# Concept Representation in the Human Brain

> **NIH NIH R01** · MEDICAL COLLEGE OF WISCONSIN · 2021 · $597,616

## Abstract

Concepts are the building blocks of human cognition, providing the basic content for language, episodic
memory, social interaction, planning, and many other essential capabilities. Modern evidence suggests that
human conceptual knowledge is represented in a widely distributed and hierarchically organized system
involving much of the brain. Despite the central importance of this cognitive domain, there are large gaps in our
understanding of very fundamental issues concerning how concepts are represented and organized at a
systems level. This project addresses several of these gaps using a novel, high-dimensional, biologically
based model of word meaning that captures the extent to which a concept is derived from various types of
sensory, action, emotional, spatial, temporal, and cognitive experiences.
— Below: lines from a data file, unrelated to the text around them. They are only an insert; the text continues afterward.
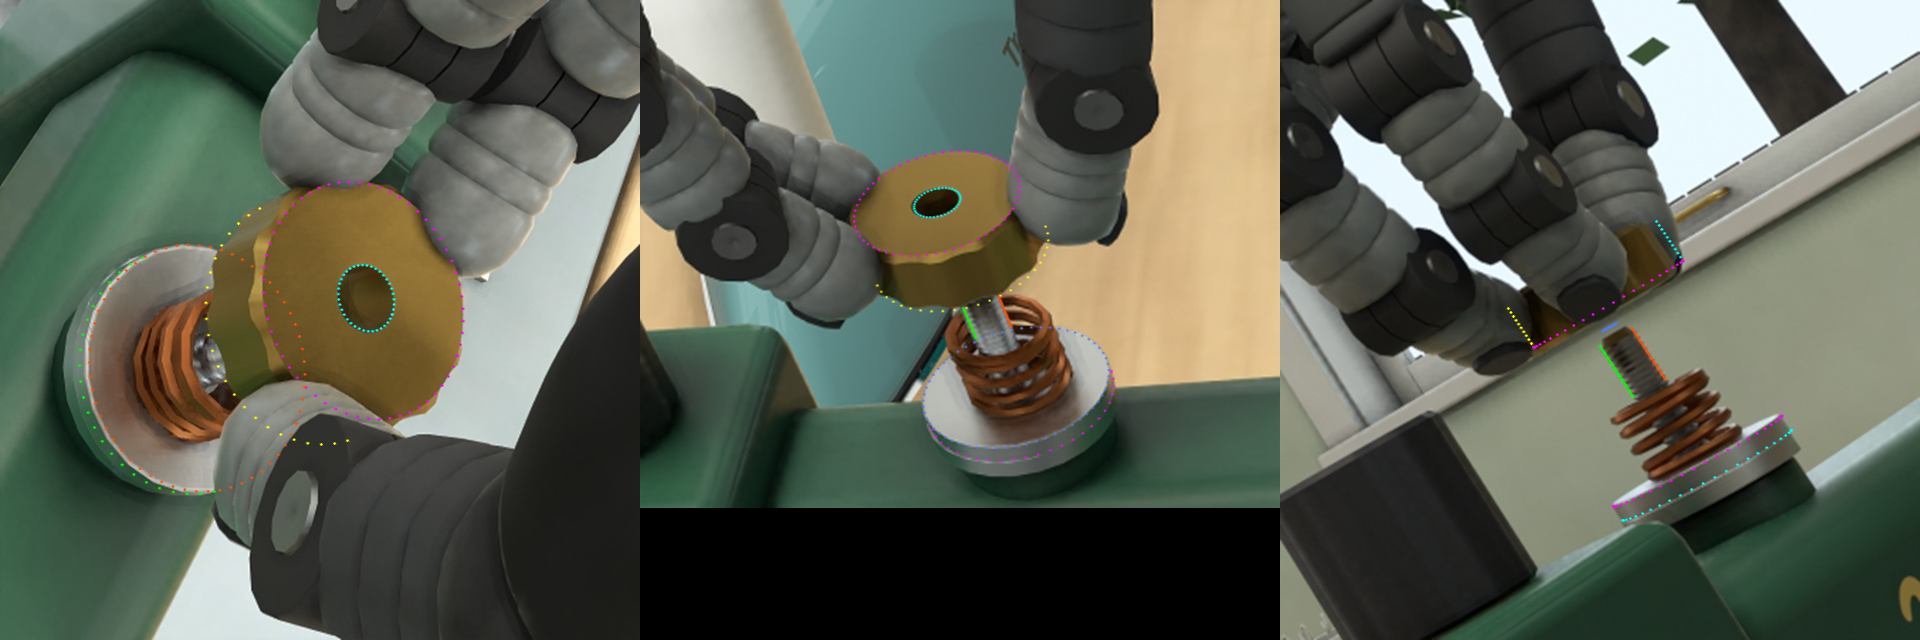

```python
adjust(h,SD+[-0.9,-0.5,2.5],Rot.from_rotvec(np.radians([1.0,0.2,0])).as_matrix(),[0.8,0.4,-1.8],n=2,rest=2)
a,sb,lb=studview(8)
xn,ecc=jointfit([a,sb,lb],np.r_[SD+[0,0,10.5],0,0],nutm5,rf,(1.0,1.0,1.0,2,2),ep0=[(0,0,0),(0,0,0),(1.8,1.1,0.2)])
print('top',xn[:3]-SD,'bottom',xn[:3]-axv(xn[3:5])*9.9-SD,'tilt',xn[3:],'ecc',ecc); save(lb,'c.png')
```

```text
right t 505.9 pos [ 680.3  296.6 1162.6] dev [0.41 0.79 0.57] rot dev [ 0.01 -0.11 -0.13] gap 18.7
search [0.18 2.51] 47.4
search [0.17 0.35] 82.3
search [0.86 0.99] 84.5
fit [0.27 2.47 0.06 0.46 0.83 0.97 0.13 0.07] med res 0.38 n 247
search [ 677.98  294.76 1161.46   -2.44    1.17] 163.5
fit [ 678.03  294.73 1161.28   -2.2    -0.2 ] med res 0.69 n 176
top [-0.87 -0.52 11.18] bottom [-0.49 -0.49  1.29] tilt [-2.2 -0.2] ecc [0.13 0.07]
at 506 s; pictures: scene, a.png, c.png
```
We use this model in a series of
information-based analyses of fMRI data and multivariate analyses of lesion-deficit correlations in patients with
stroke. Our main hypothesis is that much of conceptual knowledge is represented in abstract form within
content-specific experiential networks and multi-level convergences between these networks. Aim 1 is to clarify
the detailed architecture of these hierarchical convergences, including intermediate crossmodal networks that
we hypothesize arise in the brain due to proximity of neural processing streams and systematic covariation
between experiential dimensions. Aim 2 is to test the hypothesis that event concepts (e.g., PARTY, ACCIDENT,
SNEEZE) are primarily represented in inferior parietal convergence networks due to strong contributions from
motion, action, spatial, and temporal experiences in the formation of these concepts, whereas object concepts
have stronger representation in temporal lobe convergence networks that capture static multisensory
experiences. Aim 3 is to clarify how concept categories are differentially represented and how this organization
gives rise to category-related impairments in patients with focal brain damage. We hypothesize that neural
representations of both concrete and abstract categories emerge from differently weighted mixtures of
experiential information at high levels in the representational hierarchy. The high-dimensional, experiential
representation of word meaning on which these hypotheses are based, combined with advanced fMRI
techniques for mapping information content, makes it possible to address these basic knowledge gaps
systematically for the first time. Combining state-of-the-art lesion-deficit correlation analyses with these healthy
brain fMRI studies provides a powerful means of establishing causal links between fMRI activity patterns and
successful concept retrieval. Understanding this large, complex, and particularly human brain system has far-
reaching implications for understanding a range of neurological conditions that impair knowledge
representation and retrieval, is likely to be transformative in the realm of functional mapping for brain surgery,
and ...

## Key facts

- **NIH application ID:** 10220933
- **Project number:** 5R01DC016622-04
- **Recipient organization:** MEDICAL COLLEGE OF WISCONSIN
- **Principal Investigator:** JEFFREY R BINDER
- **Activity code:** R01 (R01, R21, SBIR, etc.)
- **Funding institute:** NIH
- **Fiscal year:** 2021
- **Award amount:** $597,616
- **Award type:** 5
- **Project period:** 2018-08-15 → 2023-07-31

## Primary source

NIH RePORTER: https://reporter.nih.gov/project-details/10220933

## Citation

> US National Institutes of Health, RePORTER application 10220933, Concept Representation in the Human Brain (5R01DC016622-04). Retrieved via AI Analytics 2026-05-24 from https://api.ai-analytics.org/grant/nih/10220933. Licensed CC0.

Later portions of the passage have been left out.